Now, if I hope for anything for you at all, it’s that you learnt not to hate. It’s that you finally discovered – perhaps through years of trial and error, hopefully not at anyone else’s expense, because mine was enough – that the best way to find happiness was not at the detriment of others’. If anything makes you smile now – and I hope it does, because everyone deserves to be happy, even you – then I hope it’s the look on your girlfriend’s face when you tell her you love her, or the realisation that you have enough money left at the end of the month to take a road-trip to somewhere you’ve never been, or even just the extra ketchup you got given with your burger because it’s a Friday. I hope you know now that the best kind of happiness doesn’t come at a price. I hope you learnt to love better than you hated, because you hated well enough and I think it would have poisoned you completely if you’d carried on letting it consume you as you did. And I don’t know why you hated me. I don’t know if you ever really did. I think that perhaps I was just a convenient vessel for your hate, something you could fill with the nastiness that you needed to get out of your system, and I hope that these days you’ve found a vessel that won’t hurt from it. Perhaps you’ve started writing in a journal, or you’ve discovered that playing football once a week helps you feel better. I don’t know. I’ll never know, but I can still hope.

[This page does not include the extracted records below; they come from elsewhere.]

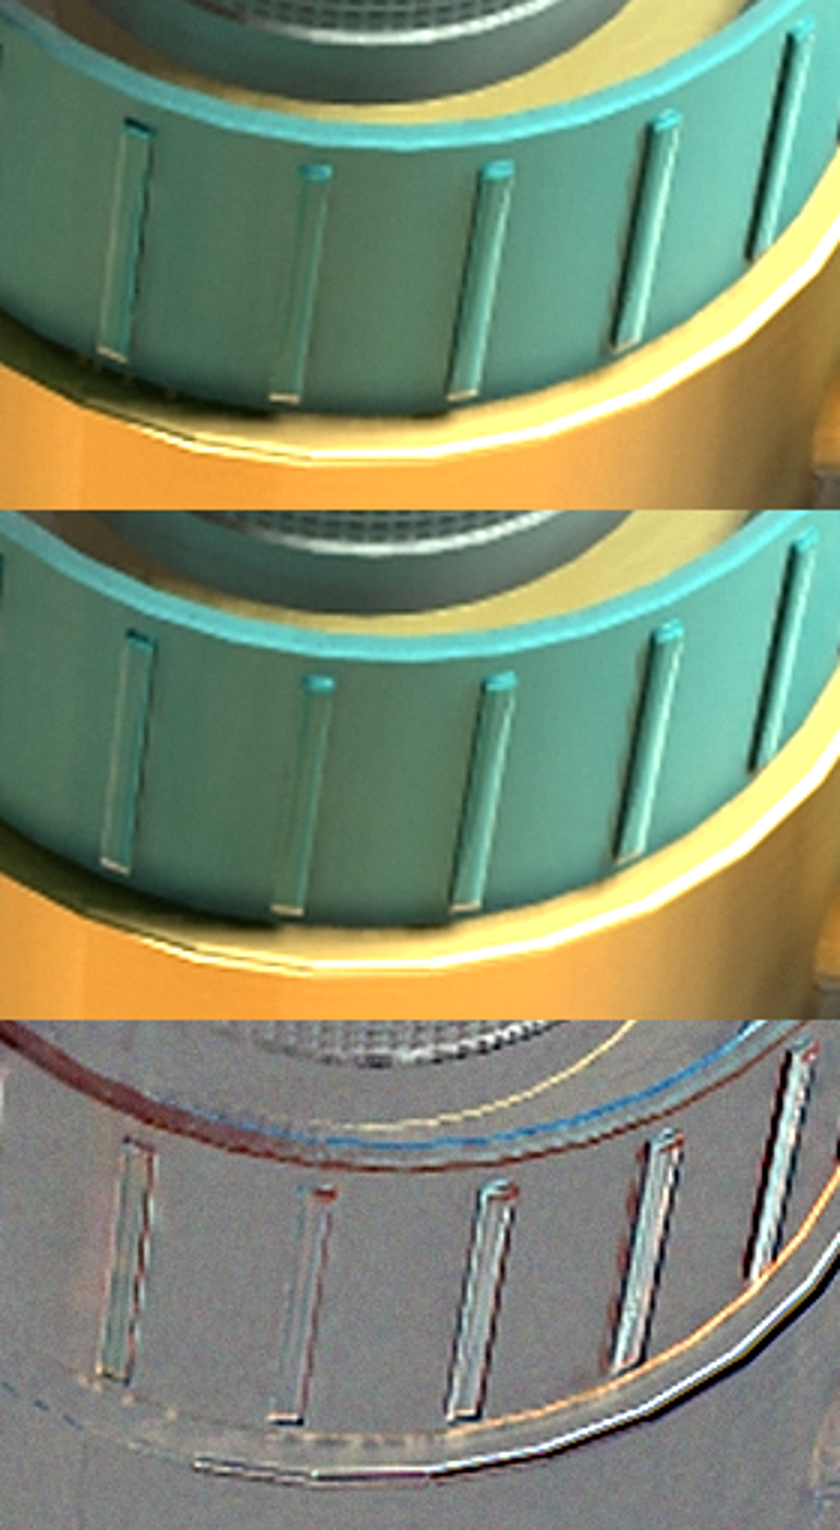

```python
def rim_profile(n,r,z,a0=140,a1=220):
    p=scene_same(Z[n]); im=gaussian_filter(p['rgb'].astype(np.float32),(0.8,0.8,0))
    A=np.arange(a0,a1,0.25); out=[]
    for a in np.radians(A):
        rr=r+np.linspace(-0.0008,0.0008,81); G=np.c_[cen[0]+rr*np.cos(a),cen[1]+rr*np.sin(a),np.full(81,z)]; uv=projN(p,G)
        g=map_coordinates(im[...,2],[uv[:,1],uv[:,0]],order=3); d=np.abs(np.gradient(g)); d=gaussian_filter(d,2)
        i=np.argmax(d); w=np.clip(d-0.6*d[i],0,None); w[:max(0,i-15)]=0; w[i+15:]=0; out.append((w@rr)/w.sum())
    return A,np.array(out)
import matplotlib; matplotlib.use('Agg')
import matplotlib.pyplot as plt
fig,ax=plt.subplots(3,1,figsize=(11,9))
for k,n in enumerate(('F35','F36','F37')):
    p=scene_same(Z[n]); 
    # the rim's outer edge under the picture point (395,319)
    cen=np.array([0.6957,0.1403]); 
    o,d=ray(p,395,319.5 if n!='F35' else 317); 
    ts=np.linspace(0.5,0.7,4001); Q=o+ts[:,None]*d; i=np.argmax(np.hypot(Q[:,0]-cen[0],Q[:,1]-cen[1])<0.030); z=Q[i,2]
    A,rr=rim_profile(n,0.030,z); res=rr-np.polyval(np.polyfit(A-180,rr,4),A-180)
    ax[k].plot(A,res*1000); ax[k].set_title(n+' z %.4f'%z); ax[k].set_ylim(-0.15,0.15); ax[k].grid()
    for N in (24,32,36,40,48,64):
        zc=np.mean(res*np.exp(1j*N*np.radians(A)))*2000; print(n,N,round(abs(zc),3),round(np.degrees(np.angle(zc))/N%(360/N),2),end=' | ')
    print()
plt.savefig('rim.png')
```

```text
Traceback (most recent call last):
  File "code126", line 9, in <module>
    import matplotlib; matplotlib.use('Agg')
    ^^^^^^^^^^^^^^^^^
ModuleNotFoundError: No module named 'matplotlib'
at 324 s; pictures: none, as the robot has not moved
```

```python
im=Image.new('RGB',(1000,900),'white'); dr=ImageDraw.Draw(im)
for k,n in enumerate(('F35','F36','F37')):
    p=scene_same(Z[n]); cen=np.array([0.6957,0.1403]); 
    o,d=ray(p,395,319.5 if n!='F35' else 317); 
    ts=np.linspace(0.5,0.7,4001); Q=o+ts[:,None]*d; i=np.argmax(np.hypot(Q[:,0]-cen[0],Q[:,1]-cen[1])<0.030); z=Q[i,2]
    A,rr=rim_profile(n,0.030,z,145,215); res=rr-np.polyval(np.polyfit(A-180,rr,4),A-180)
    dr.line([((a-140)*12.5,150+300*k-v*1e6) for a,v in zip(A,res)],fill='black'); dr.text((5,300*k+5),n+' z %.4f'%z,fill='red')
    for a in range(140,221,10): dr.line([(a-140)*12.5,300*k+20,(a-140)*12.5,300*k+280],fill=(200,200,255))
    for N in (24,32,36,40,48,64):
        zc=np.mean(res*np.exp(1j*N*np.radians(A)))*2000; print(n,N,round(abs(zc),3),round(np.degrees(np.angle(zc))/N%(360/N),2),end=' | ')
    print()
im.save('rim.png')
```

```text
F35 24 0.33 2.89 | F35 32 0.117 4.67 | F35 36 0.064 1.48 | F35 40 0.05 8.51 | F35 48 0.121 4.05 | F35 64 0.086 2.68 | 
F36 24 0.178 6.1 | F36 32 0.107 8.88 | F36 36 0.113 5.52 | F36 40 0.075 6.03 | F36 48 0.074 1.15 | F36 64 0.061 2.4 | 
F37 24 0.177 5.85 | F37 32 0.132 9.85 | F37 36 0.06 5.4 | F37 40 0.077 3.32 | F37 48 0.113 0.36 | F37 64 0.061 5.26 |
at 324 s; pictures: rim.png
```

If you take one thing away from this, let it be this; I don’t hate you. Not now. There were times in the past when I hated you so much that it made my toes curl and my blood boil, when I would look at you – you were always smiling, something you’d taken from me – and I would forget how to breathe because I was so angry and scared. Then, there were times when I pitied you. These times came when I started to like myself again, because I realised that there was nothing wrong with me, but there must have been something wrong with you. I wanted to ask you so many questions, but I knew the answers wouldn’t help me recover, so I didn’t. Now, I neither hate nor pity you. I simply remember you. I will always carry you with me, the memories of how you hurt and scarred me, but what happened is firmly in the past. I like myself now, now that I’ve left behind the fear and the hatred, and I hope that one day you’ll be able to do the same.